In the 15 years since, pinto abalone populations at surveyed sites in Washington have declined more than 80 percent.
Worldwide problem
From Admiralty Inlet to the Pacific, abalone once were so common that San Juan residents called retreating currents "abalone tides." Today, the creatures probably number in the tens of thousands, perhaps even a few hundred thousand. That's a pittance after decades when sport fishermen — allowed to collect a handful of the creatures each — gathered a combined total of more than 40,000 a year.
To understand the decline, scientists tested water temperature and salt content, but found few clues. They knew the return of sea otters — furry abalone lovers — may have played a role near the coast.
But in and around Port Angeles and the San Juans, biologists tended to blame continued poaching. Certainly, history suggested as much.
The fisherman police caught in 1994 admitted regularly stealing clustering abalone when he dove legally for cucumbers and urchins. He sold the marine snails to local restaurants for $5 to $10 or less apiece. The restaurants resold them for as much as $25. Some even found their way overseas.
Biologists calculated that this thief took as much by himself as all other recreational fishermen combined in some years. And no one believed he was the region's only poacher. "I still hear people whisper about knowing where they can find illegal abalone," said Joth Davis, a biologist with Taylor Shellfish.
Plus, smuggling threatens abalone around the world. Abalone theft by Chinese gangs in South Africa has sparked gunbattles in Johannesburg. British Columbia authorities employ shellfish-sniffing dogs on ferries and use a database of abalone DNA to track shellfish poached from their waters. Three years ago, one team of crooks was caught ferrying a pickup-load of 11,000 abalone stolen from Canada's northwest coast.

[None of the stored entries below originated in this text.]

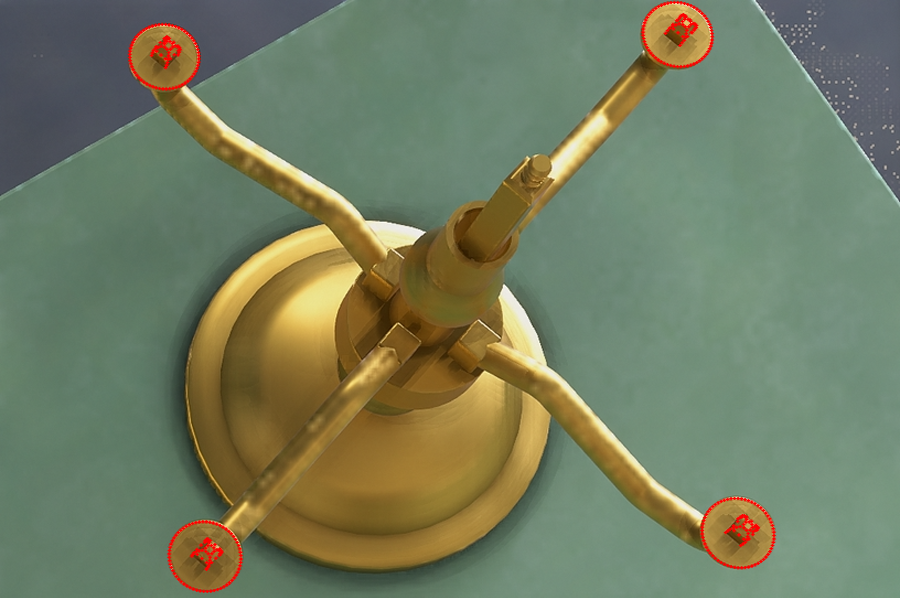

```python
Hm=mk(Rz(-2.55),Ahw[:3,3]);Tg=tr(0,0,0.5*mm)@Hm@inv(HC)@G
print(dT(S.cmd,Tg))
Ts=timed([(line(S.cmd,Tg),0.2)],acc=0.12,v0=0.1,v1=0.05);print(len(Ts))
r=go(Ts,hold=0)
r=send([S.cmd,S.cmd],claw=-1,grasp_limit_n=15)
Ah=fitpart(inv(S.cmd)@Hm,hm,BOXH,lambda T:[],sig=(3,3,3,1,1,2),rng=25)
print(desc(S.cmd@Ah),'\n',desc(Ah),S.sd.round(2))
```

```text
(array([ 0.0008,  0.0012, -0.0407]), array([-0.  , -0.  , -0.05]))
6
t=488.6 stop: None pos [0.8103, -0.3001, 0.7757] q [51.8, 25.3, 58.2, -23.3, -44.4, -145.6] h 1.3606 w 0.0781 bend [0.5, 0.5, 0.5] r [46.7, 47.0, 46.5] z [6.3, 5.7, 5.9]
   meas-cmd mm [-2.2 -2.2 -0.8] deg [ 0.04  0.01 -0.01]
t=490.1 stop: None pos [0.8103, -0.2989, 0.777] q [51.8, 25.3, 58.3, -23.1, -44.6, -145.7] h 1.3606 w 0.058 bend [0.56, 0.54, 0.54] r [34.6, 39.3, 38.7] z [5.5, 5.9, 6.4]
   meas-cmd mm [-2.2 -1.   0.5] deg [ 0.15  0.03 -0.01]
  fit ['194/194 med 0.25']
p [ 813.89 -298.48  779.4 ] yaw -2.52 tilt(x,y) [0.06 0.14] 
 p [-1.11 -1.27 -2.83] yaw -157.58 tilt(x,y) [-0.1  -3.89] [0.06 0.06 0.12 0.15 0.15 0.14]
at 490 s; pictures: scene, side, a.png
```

Abalone raised in Canadian shellfish farms feed on plants that leave their shells an odd color, so cops can cruise restaurants and quickly spot wild abalone. Smugglers still swipe hundreds of thousands of dollars worth of abalone each year from California, which holds the world's last remaining populations of red abalone, creatures that can grow to twice the size of pinto abalone.
What's happening?
But the more biologists dove along the Strait of Juan de Fuca, the more confused they grew. Thirty years ago, one-fifth of abalone were small. Today only 2 percent are. Average abalone shell sizes have grown larger. "We thought, 'Wouldn't poachers want the biggest ones?' " said Don Rothaus, a Fish and Wildlife biologist.

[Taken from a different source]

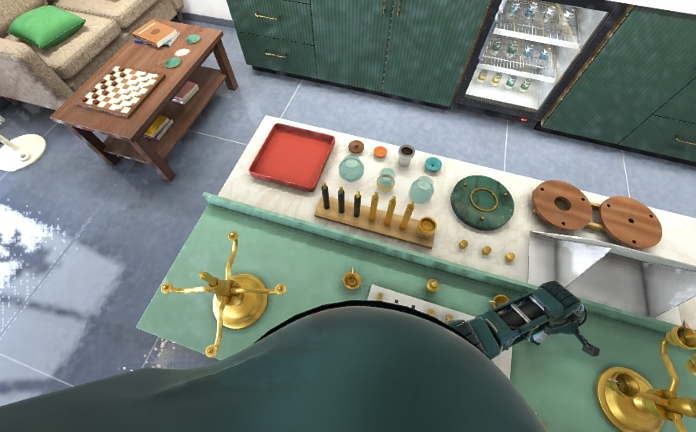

Then they hit upon an obvious answer: The creatures were getting old but not reproducing. The same peculiar biological tic that made abalone easy prey for thieves also, in the end, appeared to be their downfall.
Poachers weren't taking more because abalone no longer clustered in quantities big enough to make it worth their while.

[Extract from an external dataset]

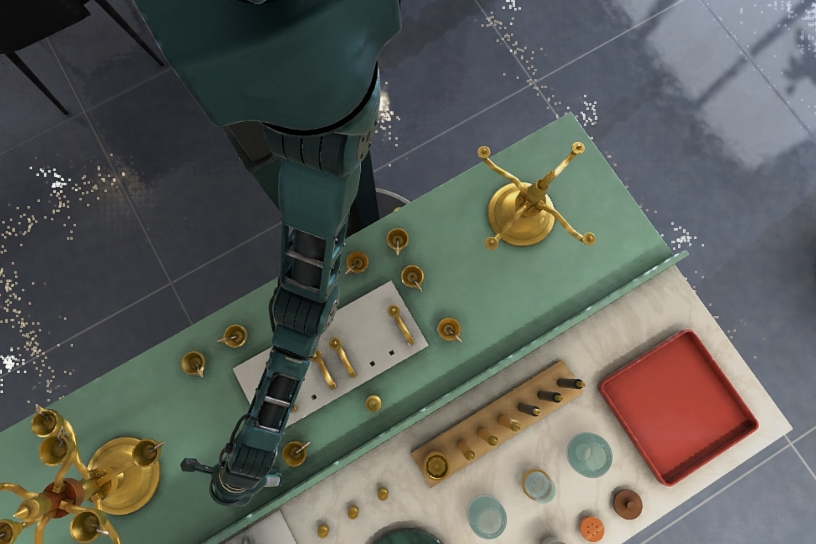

So many abalone had been removed from Puget Sound that those remaining lived too far apart to congregate. They couldn't get close enough to mate.
New generation
Along Hood Canal at a new small shellfish nursery in Port Gamble, Kitsap County, Jason Suzuki lifted the lid on a narrow tub to show off his babies. Inside, dozens of colorful abalone the size of poker chips were strewed about like pebbles, munching on a cocktail of algae perfected by Suzuki.
"They're looking good," he said. "They look happy."
After scientists help adults spawn in Mukilteo, the offspring swim free for about two weeks. Then they are brought here, where Suzuki monitors their growth.
Some of the babies are tagged with a tiny numbered marker — the same kind scientists attach to honeybees to track their movements. Suzuki makes sure these young snails don't fall prey to disease or suffocate in their own feces.
In late summer, about 3,000 of them will travel by boat to the San Juan Islands, where biologists aboard the state dive boat Clamdestine will gently plant them in the seafloor.
Then they will wait and watch for the next abalone tide.